The Bank of America checking product overview page had been wanting some TLC for a while now. The page was not accessible, and was cumbersome.

Key work done

I lead the design team that reimagined the page soup to nuts. Client insights drove what points we wanted to have shine, and what to make discoverable with on-page interactions.

THE OUTCOME

See for yourself at bac.com/deposits

  • An introduction to our offering in the ways clients are seeking to compare their choices.

  • A page that is more dynamic, more modular, and digital-forward.

  • A way to convey the necessary more approachably


Where we started:

  • Cumbersome interaction architecture - If you’re coming to this page with a product in mind, you have to click to open a modal, to then select which of the three products you’re opening. With very similar names, it can be hard to remember which one you’d wanted.
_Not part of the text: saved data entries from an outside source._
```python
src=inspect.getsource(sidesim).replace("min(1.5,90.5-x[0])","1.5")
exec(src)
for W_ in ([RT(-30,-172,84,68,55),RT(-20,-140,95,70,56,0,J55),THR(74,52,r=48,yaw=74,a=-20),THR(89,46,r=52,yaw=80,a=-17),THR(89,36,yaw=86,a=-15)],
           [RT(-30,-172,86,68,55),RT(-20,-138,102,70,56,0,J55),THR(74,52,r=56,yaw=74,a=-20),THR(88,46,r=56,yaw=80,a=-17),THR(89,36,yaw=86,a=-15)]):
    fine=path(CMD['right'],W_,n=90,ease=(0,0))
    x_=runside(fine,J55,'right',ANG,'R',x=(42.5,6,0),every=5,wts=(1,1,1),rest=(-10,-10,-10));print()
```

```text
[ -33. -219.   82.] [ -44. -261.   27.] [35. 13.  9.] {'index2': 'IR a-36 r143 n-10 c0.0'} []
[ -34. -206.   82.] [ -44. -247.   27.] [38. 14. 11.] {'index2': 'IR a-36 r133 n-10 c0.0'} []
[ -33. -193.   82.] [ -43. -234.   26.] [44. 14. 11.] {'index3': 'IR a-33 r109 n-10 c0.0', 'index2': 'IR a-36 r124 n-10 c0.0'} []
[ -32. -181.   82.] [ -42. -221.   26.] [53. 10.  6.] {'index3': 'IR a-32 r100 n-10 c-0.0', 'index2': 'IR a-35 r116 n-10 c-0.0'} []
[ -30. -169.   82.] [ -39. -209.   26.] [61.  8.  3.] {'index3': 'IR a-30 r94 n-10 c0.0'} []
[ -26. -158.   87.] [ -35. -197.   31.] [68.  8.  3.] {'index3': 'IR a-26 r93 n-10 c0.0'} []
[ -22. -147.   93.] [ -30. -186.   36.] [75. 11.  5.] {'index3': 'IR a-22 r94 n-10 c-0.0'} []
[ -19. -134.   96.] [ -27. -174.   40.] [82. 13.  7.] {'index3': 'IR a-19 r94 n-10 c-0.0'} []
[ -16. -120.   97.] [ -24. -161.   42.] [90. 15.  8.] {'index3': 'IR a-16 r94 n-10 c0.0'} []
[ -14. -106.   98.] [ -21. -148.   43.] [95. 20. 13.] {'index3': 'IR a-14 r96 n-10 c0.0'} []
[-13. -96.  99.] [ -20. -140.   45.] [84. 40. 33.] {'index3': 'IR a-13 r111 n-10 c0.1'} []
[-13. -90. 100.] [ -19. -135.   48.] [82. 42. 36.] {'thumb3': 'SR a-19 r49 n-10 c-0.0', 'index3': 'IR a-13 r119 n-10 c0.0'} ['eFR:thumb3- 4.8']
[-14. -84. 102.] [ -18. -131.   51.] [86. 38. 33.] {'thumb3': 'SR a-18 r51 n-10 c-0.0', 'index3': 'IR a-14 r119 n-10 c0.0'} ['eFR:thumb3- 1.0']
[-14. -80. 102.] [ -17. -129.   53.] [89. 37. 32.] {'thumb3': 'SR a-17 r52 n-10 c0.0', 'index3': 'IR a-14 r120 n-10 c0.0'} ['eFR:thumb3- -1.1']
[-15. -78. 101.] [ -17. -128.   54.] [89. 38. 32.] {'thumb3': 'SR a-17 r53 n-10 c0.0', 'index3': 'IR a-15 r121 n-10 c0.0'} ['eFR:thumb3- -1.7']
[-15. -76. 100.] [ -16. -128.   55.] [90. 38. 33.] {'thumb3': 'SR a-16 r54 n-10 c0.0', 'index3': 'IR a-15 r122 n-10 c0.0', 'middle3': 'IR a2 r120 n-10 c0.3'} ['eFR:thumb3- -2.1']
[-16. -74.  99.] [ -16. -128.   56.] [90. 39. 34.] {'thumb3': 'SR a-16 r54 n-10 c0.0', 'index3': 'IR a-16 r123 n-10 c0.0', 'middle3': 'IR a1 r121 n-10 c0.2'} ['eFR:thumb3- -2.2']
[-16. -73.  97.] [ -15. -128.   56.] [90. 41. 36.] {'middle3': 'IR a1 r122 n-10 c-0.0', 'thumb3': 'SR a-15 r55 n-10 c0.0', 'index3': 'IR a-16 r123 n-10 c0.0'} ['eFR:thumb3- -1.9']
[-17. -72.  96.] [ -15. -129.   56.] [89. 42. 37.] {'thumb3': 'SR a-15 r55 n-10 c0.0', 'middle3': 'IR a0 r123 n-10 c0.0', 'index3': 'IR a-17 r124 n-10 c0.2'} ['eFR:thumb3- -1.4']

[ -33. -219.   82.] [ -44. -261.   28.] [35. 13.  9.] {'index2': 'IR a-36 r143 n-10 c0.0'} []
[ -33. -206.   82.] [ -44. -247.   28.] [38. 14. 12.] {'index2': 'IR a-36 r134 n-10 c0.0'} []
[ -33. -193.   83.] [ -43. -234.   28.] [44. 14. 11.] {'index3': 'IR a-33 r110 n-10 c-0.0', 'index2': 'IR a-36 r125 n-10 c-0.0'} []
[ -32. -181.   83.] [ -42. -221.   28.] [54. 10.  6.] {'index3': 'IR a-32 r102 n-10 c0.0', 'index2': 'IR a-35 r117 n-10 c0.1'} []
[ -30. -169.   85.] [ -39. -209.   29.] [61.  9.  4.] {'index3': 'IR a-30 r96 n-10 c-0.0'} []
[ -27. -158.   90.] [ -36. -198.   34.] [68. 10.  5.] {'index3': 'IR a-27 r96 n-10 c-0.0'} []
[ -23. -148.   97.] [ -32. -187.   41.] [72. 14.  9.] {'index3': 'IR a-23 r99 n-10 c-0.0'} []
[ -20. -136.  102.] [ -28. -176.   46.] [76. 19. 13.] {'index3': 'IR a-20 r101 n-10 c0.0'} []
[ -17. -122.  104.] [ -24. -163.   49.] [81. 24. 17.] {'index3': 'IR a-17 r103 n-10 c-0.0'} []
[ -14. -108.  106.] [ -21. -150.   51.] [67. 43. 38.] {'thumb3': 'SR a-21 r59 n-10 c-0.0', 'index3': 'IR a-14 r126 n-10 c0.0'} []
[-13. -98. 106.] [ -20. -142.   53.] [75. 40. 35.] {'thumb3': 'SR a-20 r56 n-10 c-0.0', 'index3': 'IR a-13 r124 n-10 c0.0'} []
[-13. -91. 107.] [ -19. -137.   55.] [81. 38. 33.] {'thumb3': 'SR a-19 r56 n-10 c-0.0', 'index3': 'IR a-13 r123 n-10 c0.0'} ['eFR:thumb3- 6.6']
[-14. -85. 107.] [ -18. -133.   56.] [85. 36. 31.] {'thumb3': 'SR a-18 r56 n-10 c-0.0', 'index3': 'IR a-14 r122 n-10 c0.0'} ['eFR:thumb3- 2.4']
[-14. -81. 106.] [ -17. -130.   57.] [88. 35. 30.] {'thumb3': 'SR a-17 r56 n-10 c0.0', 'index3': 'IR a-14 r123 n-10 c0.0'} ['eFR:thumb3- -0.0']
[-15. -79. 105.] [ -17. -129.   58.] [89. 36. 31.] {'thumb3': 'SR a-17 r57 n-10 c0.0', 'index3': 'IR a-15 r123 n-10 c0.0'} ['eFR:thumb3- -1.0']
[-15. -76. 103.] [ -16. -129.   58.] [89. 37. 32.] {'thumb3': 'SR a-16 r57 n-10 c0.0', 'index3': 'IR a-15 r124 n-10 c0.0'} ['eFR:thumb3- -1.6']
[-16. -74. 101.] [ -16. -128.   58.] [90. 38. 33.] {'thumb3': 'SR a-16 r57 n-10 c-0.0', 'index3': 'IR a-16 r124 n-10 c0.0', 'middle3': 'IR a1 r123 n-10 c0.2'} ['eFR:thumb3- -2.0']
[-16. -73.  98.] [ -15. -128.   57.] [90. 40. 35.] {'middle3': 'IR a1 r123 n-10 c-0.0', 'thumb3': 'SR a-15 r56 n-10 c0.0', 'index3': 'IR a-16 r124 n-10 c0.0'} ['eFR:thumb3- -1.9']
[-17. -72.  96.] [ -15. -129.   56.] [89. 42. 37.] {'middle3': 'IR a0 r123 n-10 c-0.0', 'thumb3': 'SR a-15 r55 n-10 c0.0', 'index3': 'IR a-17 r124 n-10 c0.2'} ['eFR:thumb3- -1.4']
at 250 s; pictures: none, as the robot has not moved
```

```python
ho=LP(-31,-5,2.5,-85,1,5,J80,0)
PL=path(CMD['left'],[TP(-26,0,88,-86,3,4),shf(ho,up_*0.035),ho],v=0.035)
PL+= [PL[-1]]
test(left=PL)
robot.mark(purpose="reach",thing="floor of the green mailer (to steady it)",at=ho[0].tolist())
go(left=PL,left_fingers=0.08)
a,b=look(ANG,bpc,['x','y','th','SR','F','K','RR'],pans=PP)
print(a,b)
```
  • Sectioned design layout - Each section has a clear stated focus, but each felt like it was pulled in from a different web site, collaged together.

  • Hidden value propositions - The key points that would help a user make a decision between checking products was hidden on the page. Tools, brand commitment, and benefits we know clients are seeking got lost on the page.


How it’s going now

  • Scan to snag attention - Consumers told us they want the exact type of product information, bank benefit, or tool they want to learn more about before making a product decision to “jump out at them”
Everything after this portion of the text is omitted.